Si pour les matches de l’équipe nationale, il y a une prise en charge fédérale, pour le championnat national la donne est toute autre.  « Les matches et équipes du championnat local souffrent de l’absence de normes et de contrôle régulier », avertit Docteur Adji Mariétou Diop, cardiologue. Des défaillances dont les origines se trouvent dans le système d’organisation du championnat.  « Les matchs sont organisés par les clubs. Et certains n’ont pas toujours les moyens de disposer d’une équipe pluridisciplinaire capable d’intervenir en cas d’arrêt cardiaque », souffle un acteur qui requiert l’anonymat. « Ce n’est pas notre cas », rétorque Abdoulaye Sarr, Directeur du centre Génération Foot. L’ancien adjoint du sélectionneur Bruno Metsu en équipe nationale est formel, « la prise en charge médicale est une priorité à Génération Foot ». L’académie affiliée au Fc Metz (France) a un suivi médical de ses 130 pensionnaires : 30 pour l’élite qui joue en championnat, et le reste est constitué de la formation et de la préformation. « Pour pallier ces manquements, des cours de premiers soins sont dispensés à tous nos pensionnaires. On apprend aux joueurs comment on doit intervenir pour prodiguer les premiers secours. Nous sommes dans l’anticipation. Lors de certains matches, quand l’adversaire n’a pas les moyens humains, notre médecin fait le job sur le principe de l’assistance à personne en danger», poursuit Abdoulaye Sarr.
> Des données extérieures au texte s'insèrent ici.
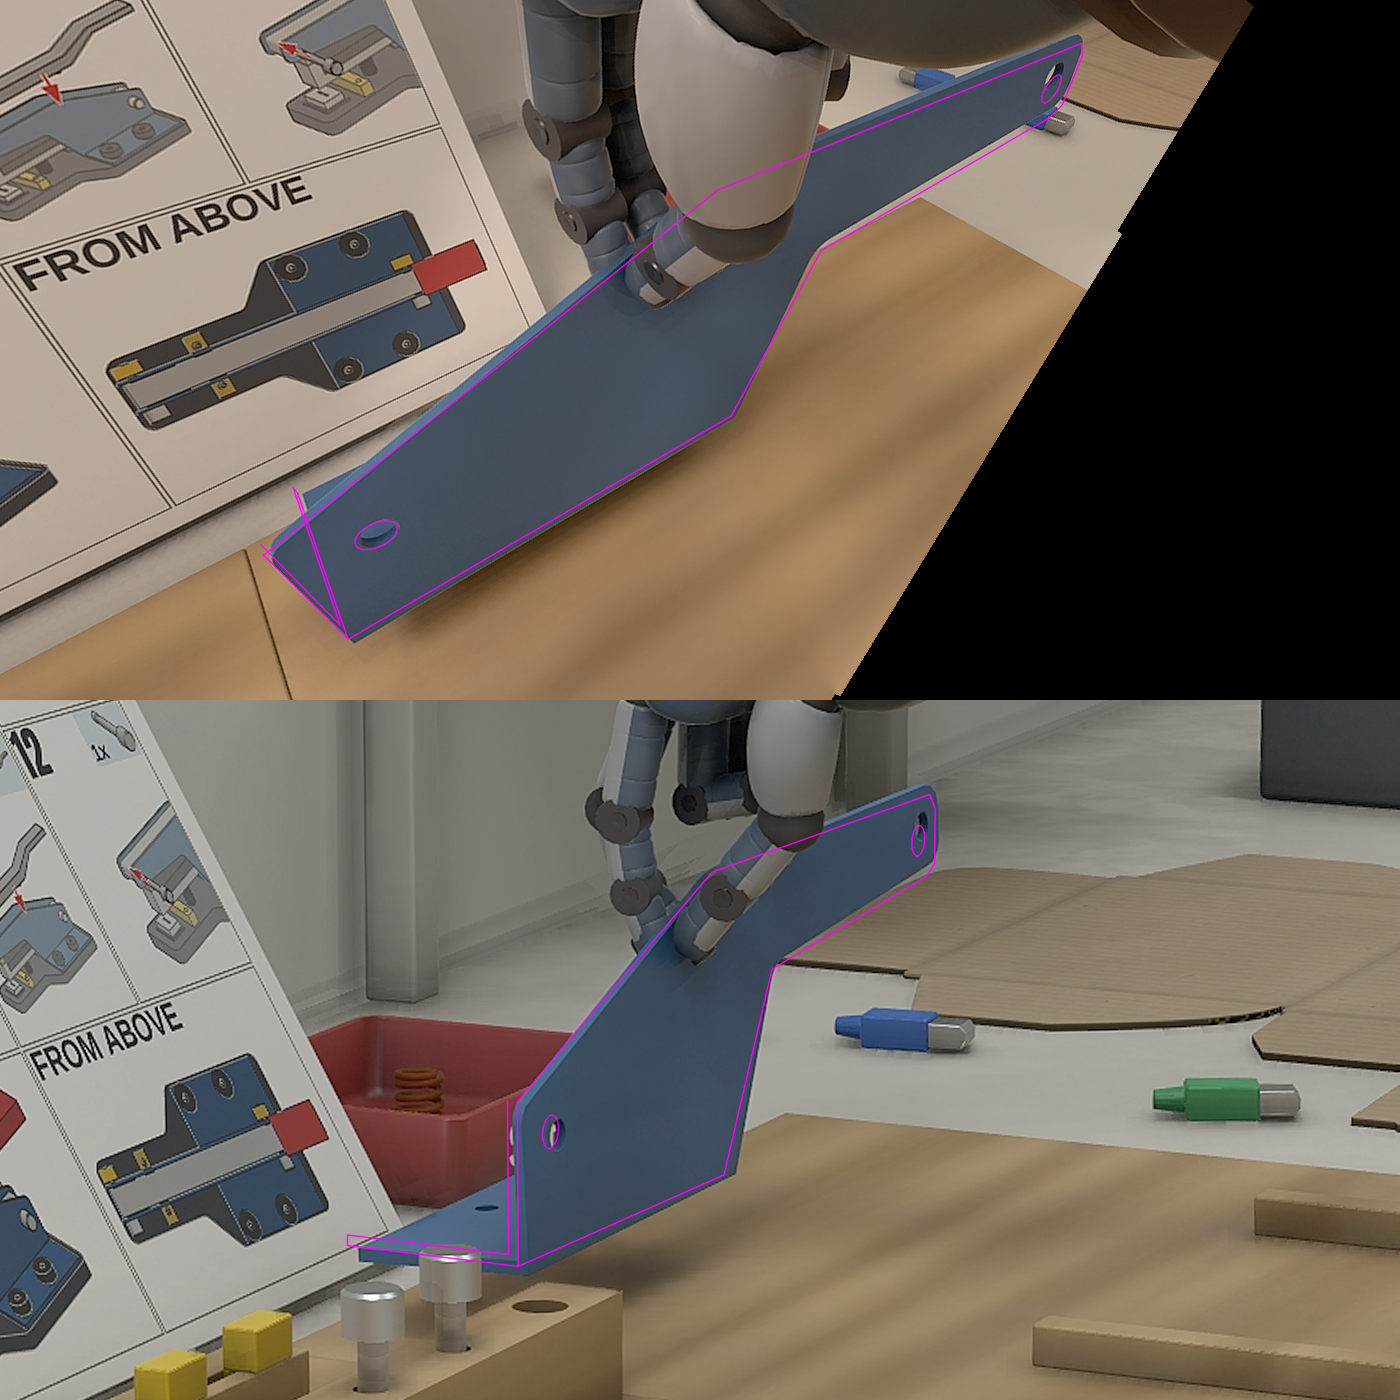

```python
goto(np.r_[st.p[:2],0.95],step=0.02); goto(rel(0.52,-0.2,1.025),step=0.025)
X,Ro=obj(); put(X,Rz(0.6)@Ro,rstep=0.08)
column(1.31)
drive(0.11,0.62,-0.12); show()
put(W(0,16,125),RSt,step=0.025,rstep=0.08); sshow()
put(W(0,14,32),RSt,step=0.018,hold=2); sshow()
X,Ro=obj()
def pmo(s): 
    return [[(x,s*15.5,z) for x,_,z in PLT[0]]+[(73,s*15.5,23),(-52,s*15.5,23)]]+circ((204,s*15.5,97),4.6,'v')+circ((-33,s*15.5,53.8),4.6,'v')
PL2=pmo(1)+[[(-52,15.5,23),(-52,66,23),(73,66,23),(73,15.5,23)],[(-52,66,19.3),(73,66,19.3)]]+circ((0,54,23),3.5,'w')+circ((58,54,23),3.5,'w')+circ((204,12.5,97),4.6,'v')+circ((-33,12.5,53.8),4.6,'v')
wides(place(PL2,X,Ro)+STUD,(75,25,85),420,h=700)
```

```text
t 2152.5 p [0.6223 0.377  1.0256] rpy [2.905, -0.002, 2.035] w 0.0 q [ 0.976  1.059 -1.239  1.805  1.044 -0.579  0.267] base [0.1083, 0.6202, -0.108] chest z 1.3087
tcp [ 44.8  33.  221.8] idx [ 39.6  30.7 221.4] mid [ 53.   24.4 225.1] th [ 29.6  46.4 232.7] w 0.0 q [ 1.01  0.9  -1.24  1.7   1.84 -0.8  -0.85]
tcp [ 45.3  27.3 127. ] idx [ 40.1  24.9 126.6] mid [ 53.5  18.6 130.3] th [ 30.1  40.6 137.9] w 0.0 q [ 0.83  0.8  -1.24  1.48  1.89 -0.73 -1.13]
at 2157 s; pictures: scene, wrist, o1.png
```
Du côté de la Ligue sénégalaise de football, on reconnaît certaines lacunes. « Il y a des choses à faire. Nous exigeons la présence d’un médecin dans chaque équipe du championnat mais la détention d’un défibrillateur n’est pas pour le moment obligatoire. Certains clubs comme Diambars ou Génération Foot en possèdent. Nous pensons faire évoluer prochainement les textes dans ce sens », avoue Amsatou Fall, son Directeur exécutif.

Ceux des organismes internationaux qui régissent le football mondial demandent également le respect de la chaîne de survie de la santé des arbitres. Sous l’impulsion de la Fifa, la Caf a décidé d’élever les standards de sélection des juges du jeu. « Les tests physiques pour les arbitres sont parfois plus durs que ceux effectués dans certains clubs », informe-t-on anonymement à la direction de l’arbitrage.  La même source rappelle l’histoire de l’arbitre Ismaël Diouf, victime de deux arrêts cardiaques lors de la préparation de la saison 2012-2013. « Après les premiers secours administrés par un médecin, il n’a pu être ranimé que 10 tours d’horloge plus tard », raconte-t-elle.

Deux ans plus tôt, c’est un jeune arbitre de 28 ans, Daouda Guèye, fils du défunt Amadou François Guèye, ancien président de la Commission centrale des arbitres (Cca) qui avait perdu la vie, lors de tests physiques.